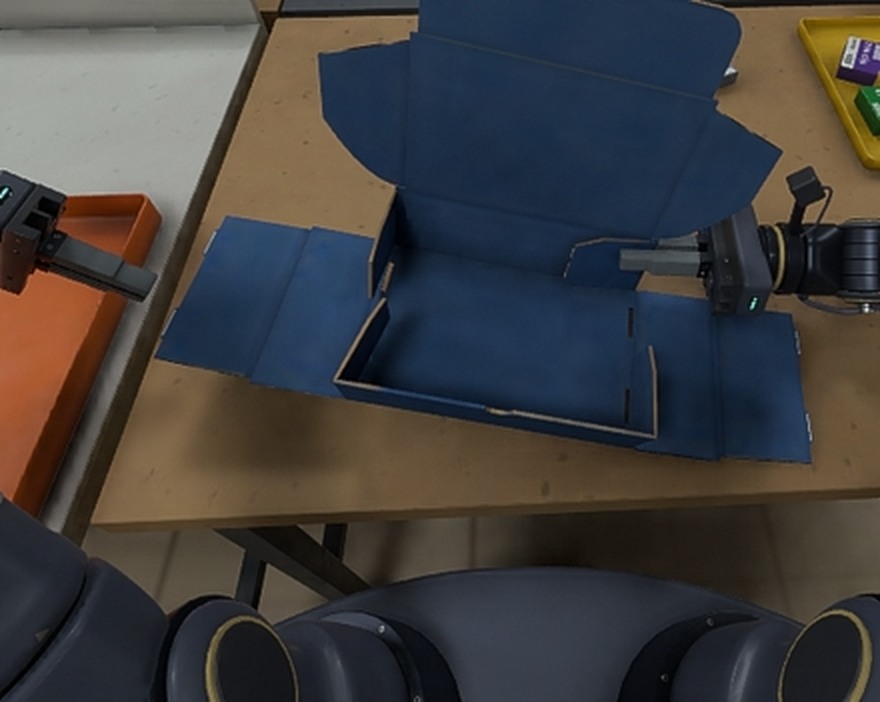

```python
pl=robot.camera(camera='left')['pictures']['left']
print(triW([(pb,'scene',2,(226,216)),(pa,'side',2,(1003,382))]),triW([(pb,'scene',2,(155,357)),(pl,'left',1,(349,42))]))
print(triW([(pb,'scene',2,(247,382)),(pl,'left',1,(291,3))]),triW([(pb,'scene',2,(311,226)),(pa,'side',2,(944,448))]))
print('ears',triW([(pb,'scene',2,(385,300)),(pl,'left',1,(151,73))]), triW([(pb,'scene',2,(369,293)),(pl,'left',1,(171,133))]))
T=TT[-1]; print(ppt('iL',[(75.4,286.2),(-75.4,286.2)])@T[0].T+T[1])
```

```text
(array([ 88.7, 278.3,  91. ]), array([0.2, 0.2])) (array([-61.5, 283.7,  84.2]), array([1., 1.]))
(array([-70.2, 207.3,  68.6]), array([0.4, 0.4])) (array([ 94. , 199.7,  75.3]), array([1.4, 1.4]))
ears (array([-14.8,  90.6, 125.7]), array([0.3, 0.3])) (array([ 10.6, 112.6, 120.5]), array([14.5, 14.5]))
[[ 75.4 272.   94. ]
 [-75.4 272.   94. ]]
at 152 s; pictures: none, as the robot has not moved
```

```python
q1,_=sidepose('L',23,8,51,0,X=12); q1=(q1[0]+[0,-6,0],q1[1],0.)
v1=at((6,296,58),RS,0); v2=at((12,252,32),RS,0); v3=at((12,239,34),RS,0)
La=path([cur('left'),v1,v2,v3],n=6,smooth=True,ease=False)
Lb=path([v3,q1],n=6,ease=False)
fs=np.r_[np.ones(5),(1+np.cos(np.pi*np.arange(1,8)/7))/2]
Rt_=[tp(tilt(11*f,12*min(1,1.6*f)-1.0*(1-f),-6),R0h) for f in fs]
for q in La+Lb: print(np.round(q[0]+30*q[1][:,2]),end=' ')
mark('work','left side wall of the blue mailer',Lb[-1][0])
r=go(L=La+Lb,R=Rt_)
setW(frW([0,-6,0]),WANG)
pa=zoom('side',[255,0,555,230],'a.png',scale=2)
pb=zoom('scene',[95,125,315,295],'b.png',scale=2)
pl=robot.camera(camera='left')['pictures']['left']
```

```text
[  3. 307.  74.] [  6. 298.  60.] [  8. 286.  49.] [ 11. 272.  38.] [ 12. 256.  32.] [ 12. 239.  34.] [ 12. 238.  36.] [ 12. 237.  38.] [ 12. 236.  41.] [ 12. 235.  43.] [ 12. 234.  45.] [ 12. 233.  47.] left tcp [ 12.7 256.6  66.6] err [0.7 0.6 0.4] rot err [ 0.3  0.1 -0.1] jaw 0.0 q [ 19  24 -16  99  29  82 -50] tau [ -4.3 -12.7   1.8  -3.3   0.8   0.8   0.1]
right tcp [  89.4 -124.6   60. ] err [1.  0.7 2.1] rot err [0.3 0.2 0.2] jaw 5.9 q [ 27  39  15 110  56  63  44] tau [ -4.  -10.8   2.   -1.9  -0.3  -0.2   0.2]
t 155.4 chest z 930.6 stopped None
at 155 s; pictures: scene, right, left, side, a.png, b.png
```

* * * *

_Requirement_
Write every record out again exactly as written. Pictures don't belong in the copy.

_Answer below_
```python
pl=robot.camera(camera='left')['pictures']['left']
print(triW([(pb,'scene',2,(226,216)),(pa,'side',2,(1003,382))]),triW([(pb,'scene',2,(155,357)),(pl,'left',1,(349,42))]))
print(triW([(pb,'scene',2,(247,382)),(pl,'left',1,(291,3))]),triW([(pb,'scene',2,(311,226)),(pa,'side',2,(944,448))]))
print('ears',triW([(pb,'scene',2,(385,300)),(pl,'left',1,(151,73))]), triW([(pb,'scene',2,(369,293)),(pl,'left',1,(171,133))]))
T=TT[-1]; print(ppt('iL',[(75.4,286.2),(-75.4,286.2)])@T[0].T+T[1])
```

```text
(array([ 88.7, 278.3,  91. ]), array([0.2, 0.2])) (array([-61.5, 283.7,  84.2]), array([1., 1.]))
(array([-70.2, 207.3,  68.6]), array([0.4, 0.4])) (array([ 94. , 199.7,  75.3]), array([1.4, 1.4]))
ears (array([-14.8,  90.6, 125.7]), array([0.3, 0.3])) (array([ 10.6, 112.6, 120.5]), array([14.5, 14.5]))
[[ 75.4 272.   94. ]
 [-75.4 272.   94. ]]
at 152 s; pictures: none, as the robot has not moved
```

```python
q1,_=sidepose('L',23,8,51,0,X=12); q1=(q1[0]+[0,-6,0],q1[1],0.)
v1=at((6,296,58),RS,0); v2=at((12,252,32),RS,0); v3=at((12,239,34),RS,0)
La=path([cur('left'),v1,v2,v3],n=6,smooth=True,ease=False)
Lb=path([v3,q1],n=6,ease=False)
fs=np.r_[np.ones(5),(1+np.cos(np.pi*np.arange(1,8)/7))/2]
Rt_=[tp(tilt(11*f,12*min(1,1.6*f)-1.0*(1-f),-6),R0h) for f in fs]
for q in La+Lb: print(np.round(q[0]+30*q[1][:,2]),end=' ')
mark('work','left side wall of the blue mailer',Lb[-1][0])
r=go(L=La+Lb,R=Rt_)
setW(frW([0,-6,0]),WANG)
pa=zoom('side',[255,0,555,230],'a.png',scale=2)
pb=zoom('scene',[95,125,315,295],'b.png',scale=2)
pl=robot.camera(camera='left')['pictures']['left']
```

```text
[  3. 307.  74.] [  6. 298.  60.] [  8. 286.  49.] [ 11. 272.  38.] [ 12. 256.  32.] [ 12. 239.  34.] [ 12. 238.  36.] [ 12. 237.  38.] [ 12. 236.  41.] [ 12. 235.  43.] [ 12. 234.  45.] [ 12. 233.  47.] left tcp [ 12.7 256.6  66.6] err [0.7 0.6 0.4] rot err [ 0.3  0.1 -0.1] jaw 0.0 q [ 19  24 -16  99  29  82 -50] tau [ -4.3 -12.7   1.8  -3.3   0.8   0.8   0.1]
right tcp [  89.4 -124.6   60. ] err [1.  0.7 2.1] rot err [0.3 0.2 0.2] jaw 5.9 q [ 27  39  15 110  56  63  44] tau [ -4.  -10.8   2.   -1.9  -0.3  -0.2   0.2]
t 155.4 chest z 930.6 stopped None
at 155 s; pictures: scene, right, left, side, a.png, b.png
```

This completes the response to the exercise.